|
Indonesia dan Pemabuk ?
Bp. Marimun, Tegal,
5 Desember 2004. Saya prihatin dan kecewa atas atas keadaan bangsa indonesia saat ini. Awal mulanya saya kira hanya terjadi di kampung saya saja, pemabuk, keonaran, pemalakan dan lain-lain. Tapi perkembangannya, ternyata terjadi juga di sebagian besar kampung-kampung yang lain di negeri ini. Tampaknya bangsa ini menuju bangsa yang bobrok. Orang yang baik-baik malah banyak tersingkirkan, terpojok, terancam, malah yang parah, akhirnya tidak sedikit dari mereka malah terpaksa ikut ke dalamnya, walaupun sebenarnya tak menghendakinya. Apa yang terjadi dengan bangsa ini ? MasIdan. Bapak Marimun yang terhormat, inilah yang juga menjadi keprihatinan sekaligus perhatian utama kami. Lika-liku dunia minuman keras ternyata tidak hanya berdampak pada keboborokan budi pekerti di tingkat lokal saja, namun sudah berdampak pada kebobrokan budi pekerti bangsa ini. Inilah sebenarnya yang menjadi pokok persoalaan bangsa yang telah melahirkan kasus-kasus besar di negeri ini.Hal inilah yang luput dari perhatian pemerintah kita, yang justru berkonsentrasi pada masalah-masalah besar, seperti kasus-kasus korupsi, terorisme, dan kerusuhan. Kalau dikaji lebih dalam, sebenarnya kasus-kasus tersebut hanyalah wujud pada "permukaan" suatu masalah (kasus) yang muncul dari "permasalahan yang paling mendasar" yaitu "kekeringan moral" yang telah merasuki masyarakat bangsa ini. Sumber masalah yang telah terlupakan oleh pemerintah kita.
Oleh karena itu, penyelasaian-penyelesaian masalah yang hanya terfokus pada maslah-masalah besar hanyalah akan menjadikan tampak tuntas pada permukaannya saja, namun akan terus menerus muncul silih berganti, di lain tempat dan waktu, bagai ujung yang tak berkesudahan. Yang lebih fatal lagi, kalau semangat pemberantasan kasus-kasus besar, pada permukaannya itu, mulai melemah. Entah mungkin karena kondisi politik yang tidak kondusif, atau lemahnya budaya untuk itu, atau keadaan ekonomi yang butuh diutamakan, ataupun segala masalah yang muncul menjadi penghambatnya. Dapat dipastikan keadaan akan kembali seperti semula, muncul kasus-kasus baru yang sejenis justru akan menjadi-jadi bagai terlapas dari tali, keadaan bisa jadi malah bertambah parah. Itulah hasil dari penyelesaian masalah yang hanya terfokus pada permukaan masalah saja, tanpa dibarengi dengan membongkar dan membangun kembali sumber-sumber masalah maslah dengan serius dan seksama.

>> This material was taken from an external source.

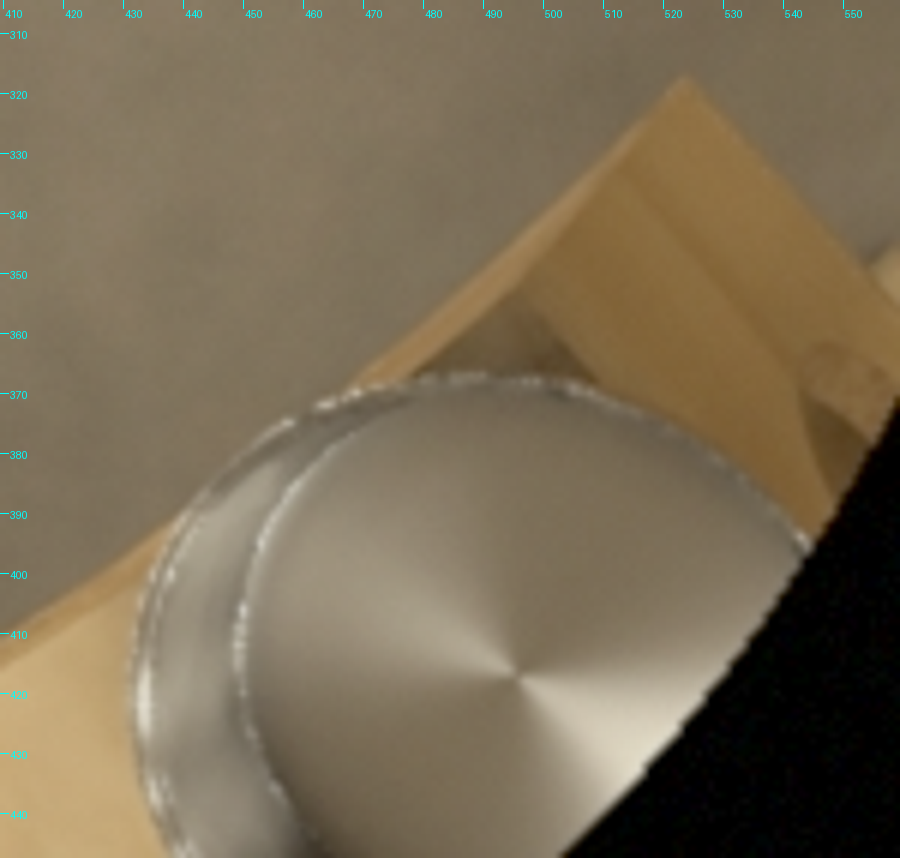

Kekeringan moral yang telah mewabah pada bangsa kita ini disebabkan dua faktor yang sangat mempengaruhi yaitu adanya "budaya kemunafikan" yang telah terwariskan oleh masyarakat kita ( untuk lebih detilnya lihat Topik : "Masyarakat Kita Suka Mengamuk" ). Yang kedua, kekeringan moral akibat ketidaksiapan kita mengantisipasi efek-efek "budaya global" yang terus menghujam kita tanpa "kendali". Yaitu "kendali budaya" atas jawaban menggelontornya budaya global yang telah terserap akibat kemajuan tekhnologi dan infomasi. Sebuah jawaban yang merupakan bentuk pemahaman kita akan budaya yang tidak pantas ditumbuhkembangkan pada bangsa ini. Pemahaman kepada masyarakat luas bawasannya dibalik kemajuan tehnologi dan informasi, ada budaya yang dapat merusak diri kita sendiri, yang pada akhirnya akan sangat merugikan masyarakat kita sendiri.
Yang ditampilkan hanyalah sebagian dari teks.